Aufsichtsbehörde gibt Antworten zur Zulässigkeit von Cookies und Tracking
Zulässigkeit von Cookies und Tracking: In ihrem Positionspapier „Zur Anwendbarkeit des TMG für nicht-öffentliche Stellen ab dem 25. Mai 2018“ nahm die Datenschutz-Konferenz zu der Frage Stellung, ob wegen des Anwendungsvorrangs der DS-GVO die datenschutzrechtlichen Regelungen des TMG nach dem 25.05.2018 weiterhin anwendbar sein werden.

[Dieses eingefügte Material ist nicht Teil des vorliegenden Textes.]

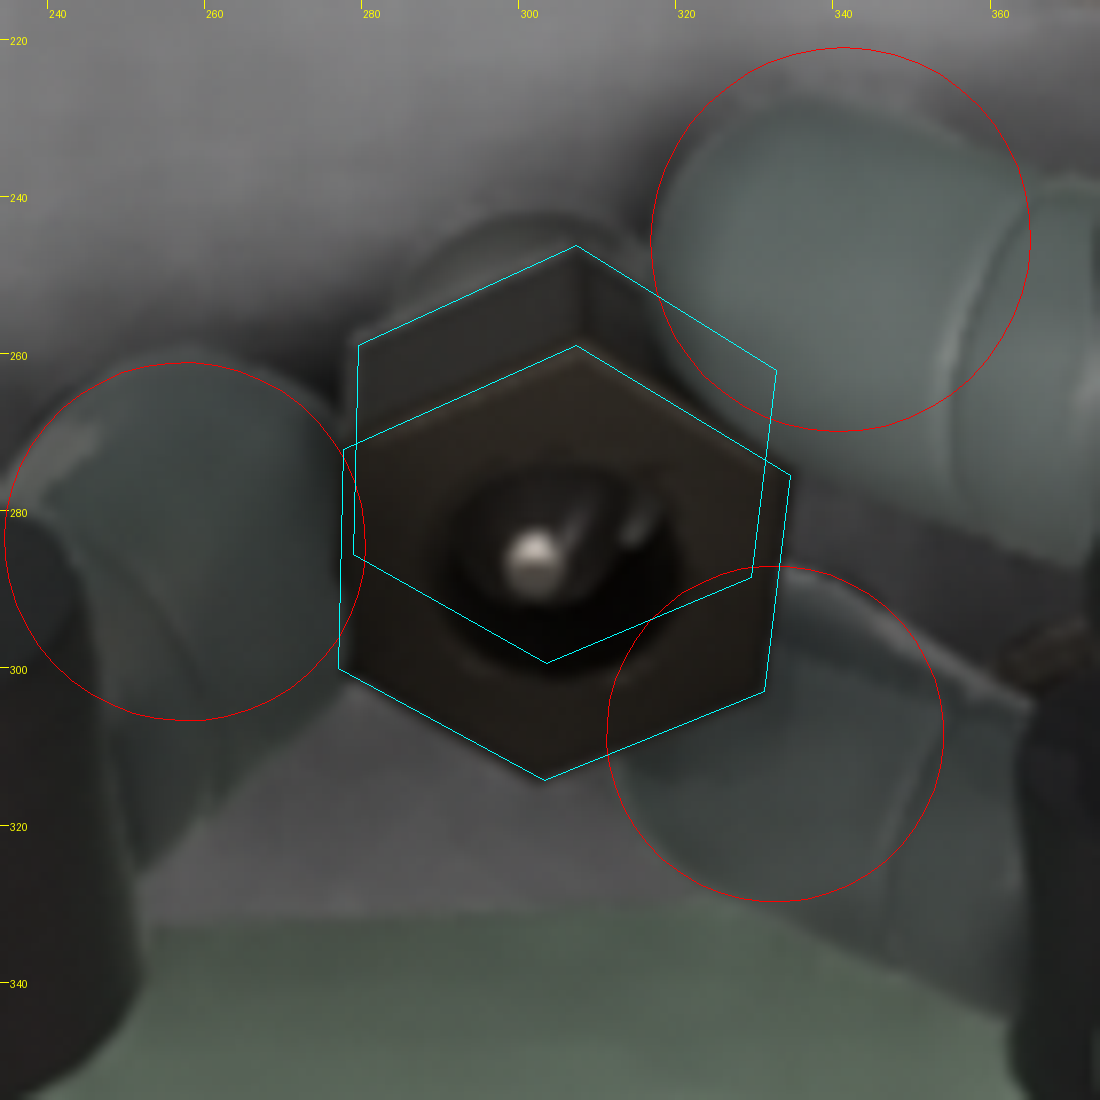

Im Ergebnis wurde im Positionspapier festgestellt, dass der Einsatz von Tracking-Mechanismen, die das Verhalten von betroffenen Personen im Internet nachvollziehbar machen und der Erstellung von Nutzerprofilen dienen, einer vorherigen Einwilligung bedarf. Das bedeutet, dass eine informierte Einwilligung i. S. der DS-GVO, in Form einer Erklärung oder sonstigen eindeutig bestätigenden Handlung vor der Datenverarbeitung eingeholt werden muss, d. h. z. B. bevor Cookies platziert werden bzw. auf dem Endgerät des Nutzers gespeicherte Informationen gesammelt werden.
FAQ als Ergänzung
Der LfDI Baden-Württemberg hat nun eine FAQ veröffentlicht, der die häufigsten Fragen zu dieser Thematik beleuchtet und das Papier „Orientierungshilfe für Anbieter von Telemedien“ der Konferenz der unabhängigen Datenschutzaufsichtsbehörden des Bundes und der Länder (DSK) sinnvoll ergänzt.
Die FAQs befassen sich mit diesen Fragen:
- Darf ich Werkzeuge zur Reichweitenanalyse ohne Einwilligung der Nutzer verwenden?
- Welche Cookies darf ich ohne Einwilligung nutzen?
- Für welche Cookies und Tracking-Mechanismen brauche ich die Einwilligung der Nutzer?
- Darf ich Elemente Dritter wie Like und Share Buttons in meine Website einbinden?
- Was sind die Anforderungen an die informierte, freiwillige, aktive und vorherige Einwilligung?
- Wie gestalte ich Einwilligungs-Banner?